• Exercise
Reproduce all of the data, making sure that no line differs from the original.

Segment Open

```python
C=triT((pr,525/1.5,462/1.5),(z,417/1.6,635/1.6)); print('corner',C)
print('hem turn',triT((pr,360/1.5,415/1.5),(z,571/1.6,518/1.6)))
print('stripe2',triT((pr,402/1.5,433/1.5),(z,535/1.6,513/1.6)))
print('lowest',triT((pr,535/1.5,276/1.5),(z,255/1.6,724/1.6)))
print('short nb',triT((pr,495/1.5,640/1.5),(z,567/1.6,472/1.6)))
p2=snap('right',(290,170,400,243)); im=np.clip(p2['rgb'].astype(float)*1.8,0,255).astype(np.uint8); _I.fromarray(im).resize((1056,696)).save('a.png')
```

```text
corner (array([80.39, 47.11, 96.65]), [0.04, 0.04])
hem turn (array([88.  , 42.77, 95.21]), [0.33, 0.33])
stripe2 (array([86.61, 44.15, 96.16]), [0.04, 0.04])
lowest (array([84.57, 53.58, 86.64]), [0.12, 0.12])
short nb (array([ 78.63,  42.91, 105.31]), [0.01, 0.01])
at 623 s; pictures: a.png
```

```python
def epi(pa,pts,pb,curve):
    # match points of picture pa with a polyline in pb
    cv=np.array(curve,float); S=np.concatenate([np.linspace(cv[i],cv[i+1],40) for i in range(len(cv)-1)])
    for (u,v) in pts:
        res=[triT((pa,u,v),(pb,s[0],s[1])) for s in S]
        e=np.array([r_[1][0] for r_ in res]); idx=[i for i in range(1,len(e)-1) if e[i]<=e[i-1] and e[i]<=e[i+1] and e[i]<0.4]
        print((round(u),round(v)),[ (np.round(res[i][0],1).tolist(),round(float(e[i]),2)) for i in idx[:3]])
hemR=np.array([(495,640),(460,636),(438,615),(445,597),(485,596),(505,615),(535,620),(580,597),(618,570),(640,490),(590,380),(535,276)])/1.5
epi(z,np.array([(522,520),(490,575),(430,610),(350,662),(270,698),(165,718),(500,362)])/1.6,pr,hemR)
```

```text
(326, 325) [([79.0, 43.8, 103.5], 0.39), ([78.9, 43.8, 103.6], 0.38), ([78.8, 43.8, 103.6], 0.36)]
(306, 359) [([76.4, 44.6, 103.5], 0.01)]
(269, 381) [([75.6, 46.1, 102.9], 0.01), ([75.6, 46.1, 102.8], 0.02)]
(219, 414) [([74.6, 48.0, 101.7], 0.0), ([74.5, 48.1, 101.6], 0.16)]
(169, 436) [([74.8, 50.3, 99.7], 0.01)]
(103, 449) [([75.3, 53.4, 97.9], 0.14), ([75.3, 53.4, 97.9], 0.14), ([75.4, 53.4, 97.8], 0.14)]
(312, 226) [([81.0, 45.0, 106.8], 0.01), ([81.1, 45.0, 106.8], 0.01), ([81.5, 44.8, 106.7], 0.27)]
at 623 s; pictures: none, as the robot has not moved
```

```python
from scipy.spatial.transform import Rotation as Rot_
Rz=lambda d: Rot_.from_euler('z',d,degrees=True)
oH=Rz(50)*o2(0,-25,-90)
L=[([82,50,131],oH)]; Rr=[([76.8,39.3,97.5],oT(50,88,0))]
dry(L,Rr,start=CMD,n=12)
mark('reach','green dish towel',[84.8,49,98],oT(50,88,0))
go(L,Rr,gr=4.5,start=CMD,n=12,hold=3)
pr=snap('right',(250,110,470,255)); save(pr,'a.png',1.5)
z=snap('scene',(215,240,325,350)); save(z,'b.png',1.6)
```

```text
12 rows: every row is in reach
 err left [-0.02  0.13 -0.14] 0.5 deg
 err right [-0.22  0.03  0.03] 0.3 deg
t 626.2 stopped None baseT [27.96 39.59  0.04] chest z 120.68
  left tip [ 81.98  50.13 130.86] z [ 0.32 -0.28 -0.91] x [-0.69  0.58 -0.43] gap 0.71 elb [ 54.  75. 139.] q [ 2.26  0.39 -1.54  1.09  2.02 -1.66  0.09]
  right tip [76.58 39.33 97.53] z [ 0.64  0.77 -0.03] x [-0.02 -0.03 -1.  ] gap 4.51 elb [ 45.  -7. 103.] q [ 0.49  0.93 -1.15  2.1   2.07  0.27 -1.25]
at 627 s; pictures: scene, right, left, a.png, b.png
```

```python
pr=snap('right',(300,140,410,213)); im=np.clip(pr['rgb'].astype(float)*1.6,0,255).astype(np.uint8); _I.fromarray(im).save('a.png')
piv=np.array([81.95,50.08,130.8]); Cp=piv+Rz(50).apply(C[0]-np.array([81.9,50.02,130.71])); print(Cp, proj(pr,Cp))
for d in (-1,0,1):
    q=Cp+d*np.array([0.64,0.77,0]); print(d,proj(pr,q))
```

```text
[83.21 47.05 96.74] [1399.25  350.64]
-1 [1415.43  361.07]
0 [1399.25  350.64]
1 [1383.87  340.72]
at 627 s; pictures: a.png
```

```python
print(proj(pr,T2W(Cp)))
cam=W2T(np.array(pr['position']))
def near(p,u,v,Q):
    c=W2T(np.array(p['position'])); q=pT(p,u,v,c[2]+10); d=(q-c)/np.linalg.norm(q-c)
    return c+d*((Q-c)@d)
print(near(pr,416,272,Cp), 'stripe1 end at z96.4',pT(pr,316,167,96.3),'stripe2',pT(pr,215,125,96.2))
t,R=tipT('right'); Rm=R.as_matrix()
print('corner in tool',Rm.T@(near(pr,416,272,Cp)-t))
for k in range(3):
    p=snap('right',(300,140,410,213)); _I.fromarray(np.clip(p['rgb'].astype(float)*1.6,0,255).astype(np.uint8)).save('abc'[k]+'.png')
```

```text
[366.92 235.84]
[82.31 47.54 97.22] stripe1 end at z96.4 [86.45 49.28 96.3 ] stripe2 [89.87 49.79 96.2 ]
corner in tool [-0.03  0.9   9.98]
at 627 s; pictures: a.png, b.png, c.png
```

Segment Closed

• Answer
```python
C=triT((pr,525/1.5,462/1.5),(z,417/1.6,635/1.6)); print('corner',C)
print('hem turn',triT((pr,360/1.5,415/1.5),(z,571/1.6,518/1.6)))
print('stripe2',triT((pr,402/1.5,433/1.5),(z,535/1.6,513/1.6)))
print('lowest',triT((pr,535/1.5,276/1.5),(z,255/1.6,724/1.6)))
print('short nb',triT((pr,495/1.5,640/1.5),(z,567/1.6,472/1.6)))
p2=snap('right',(290,170,400,243)); im=np.clip(p2['rgb'].astype(float)*1.8,0,255).astype(np.uint8); _I.fromarray(im).resize((1056,696)).save('a.png')
```

```text
corner (array([80.39, 47.11, 96.65]), [0.04, 0.04])
hem turn (array([88.  , 42.77, 95.21]), [0.33, 0.33])
stripe2 (array([86.61, 44.15, 96.16]), [0.04, 0.04])
lowest (array([84.57, 53.58, 86.64]), [0.12, 0.12])
short nb (array([ 78.63,  42.91, 105.31]), [0.01, 0.01])
at 623 s; pictures: a.png
```

```python
def epi(pa,pts,pb,curve):
    # match points of picture pa with a polyline in pb
    cv=np.array(curve,float); S=np.concatenate([np.linspace(cv[i],cv[i+1],40) for i in range(len(cv)-1)])
    for (u,v) in pts:
        res=[triT((pa,u,v),(pb,s[0],s[1])) for s in S]
        e=np.array([r_[1][0] for r_ in res]); idx=[i for i in range(1,len(e)-1) if e[i]<=e[i-1] and e[i]<=e[i+1] and e[i]<0.4]
        print((round(u),round(v)),[ (np.round(res[i][0],1).tolist(),round(float(e[i]),2)) for i in idx[:3]])
hemR=np.array([(495,640),(460,636),(438,615),(445,597),(485,596),(505,615),(535,620),(580,597),(618,570),(640,490),(590,380),(535,276)])/1.5
epi(z,np.array([(522,520),(490,575),(430,610),(350,662),(270,698),(165,718),(500,362)])/1.6,pr,hemR)
```

```text
(326, 325) [([79.0, 43.8, 103.5], 0.39), ([78.9, 43.8, 103.6], 0.38), ([78.8, 43.8, 103.6], 0.36)]
(306, 359) [([76.4, 44.6, 103.5], 0.01)]
(269, 381) [([75.6, 46.1, 102.9], 0.01), ([75.6, 46.1, 102.8], 0.02)]
(219, 414) [([74.6, 48.0, 101.7], 0.0), ([74.5, 48.1, 101.6], 0.16)]
(169, 436) [([74.8, 50.3, 99.7], 0.01)]
(103, 449) [([75.3, 53.4, 97.9], 0.14), ([75.3, 53.4, 97.9], 0.14), ([75.4, 53.4, 97.8], 0.14)]
(312, 226) [([81.0, 45.0, 106.8], 0.01), ([81.1, 45.0, 106.8], 0.01), ([81.5, 44.8, 106.7], 0.27)]
at 623 s; pictures: none, as the robot has not moved
```

```python
from scipy.spatial.transform import Rotation as Rot_
Rz=lambda d: Rot_.from_euler('z',d,degrees=True)
oH=Rz(50)*o2(0,-25,-90)
L=[([82,50,131],oH)]; Rr=[([76.8,39.3,97.5],oT(50,88,0))]
dry(L,Rr,start=CMD,n=12)
mark('reach','green dish towel',[84.8,49,98],oT(50,88,0))
go(L,Rr,gr=4.5,start=CMD,n=12,hold=3)
pr=snap('right',(250,110,470,255)); save(pr,'a.png',1.5)
z=snap('scene',(215,240,325,350)); save(z,'b.png',1.6)
```

```text
12 rows: every row is in reach
 err left [-0.02  0.13 -0.14] 0.5 deg
 err right [-0.22  0.03  0.03] 0.3 deg
t 626.2 stopped None baseT [27.96 39.59  0.04] chest z 120.68
  left tip [ 81.98  50.13 130.86] z [ 0.32 -0.28 -0.91] x [-0.69  0.58 -0.43] gap 0.71 elb [ 54.  75. 139.] q [ 2.26  0.39 -1.54  1.09  2.02 -1.66  0.09]
  right tip [76.58 39.33 97.53] z [ 0.64  0.77 -0.03] x [-0.02 -0.03 -1.  ] gap 4.51 elb [ 45.  -7. 103.] q [ 0.49  0.93 -1.15  2.1   2.07  0.27 -1.25]
at 627 s; pictures: scene, right, left, a.png, b.png
```

```python
pr=snap('right',(300,140,410,213)); im=np.clip(pr['rgb'].astype(float)*1.6,0,255).astype(np.uint8); _I.fromarray(im).save('a.png')
piv=np.array([81.95,50.08,130.8]); Cp=piv+Rz(50).apply(C[0]-np.array([81.9,50.02,130.71])); print(Cp, proj(pr,Cp))
for d in (-1,0,1):
    q=Cp+d*np.array([0.64,0.77,0]); print(d,proj(pr,q))
```

```text
[83.21 47.05 96.74] [1399.25  350.64]
-1 [1415.43  361.07]
0 [1399.25  350.64]
1 [1383.87  340.72]
at 627 s; pictures: a.png
```

```python
print(proj(pr,T2W(Cp)))
cam=W2T(np.array(pr['position']))
def near(p,u,v,Q):
    c=W2T(np.array(p['position'])); q=pT(p,u,v,c[2]+10); d=(q-c)/np.linalg.norm(q-c)
    return c+d*((Q-c)@d)
print(near(pr,416,272,Cp), 'stripe1 end at z96.4',pT(pr,316,167,96.3),'stripe2',pT(pr,215,125,96.2))
t,R=tipT('right'); Rm=R.as_matrix()
print('corner in tool',Rm.T@(near(pr,416,272,Cp)-t))
for k in range(3):
    p=snap('right',(300,140,410,213)); _I.fromarray(np.clip(p['rgb'].astype(float)*1.6,0,255).astype(np.uint8)).save('abc'[k]+'.png')
```

```text
[366.92 235.84]
[82.31 47.54 97.22] stripe1 end at z96.4 [86.45 49.28 96.3 ] stripe2 [89.87 49.79 96.2 ]
corner in tool [-0.03  0.9   9.98]
at 627 s; pictures: a.png, b.png, c.png
```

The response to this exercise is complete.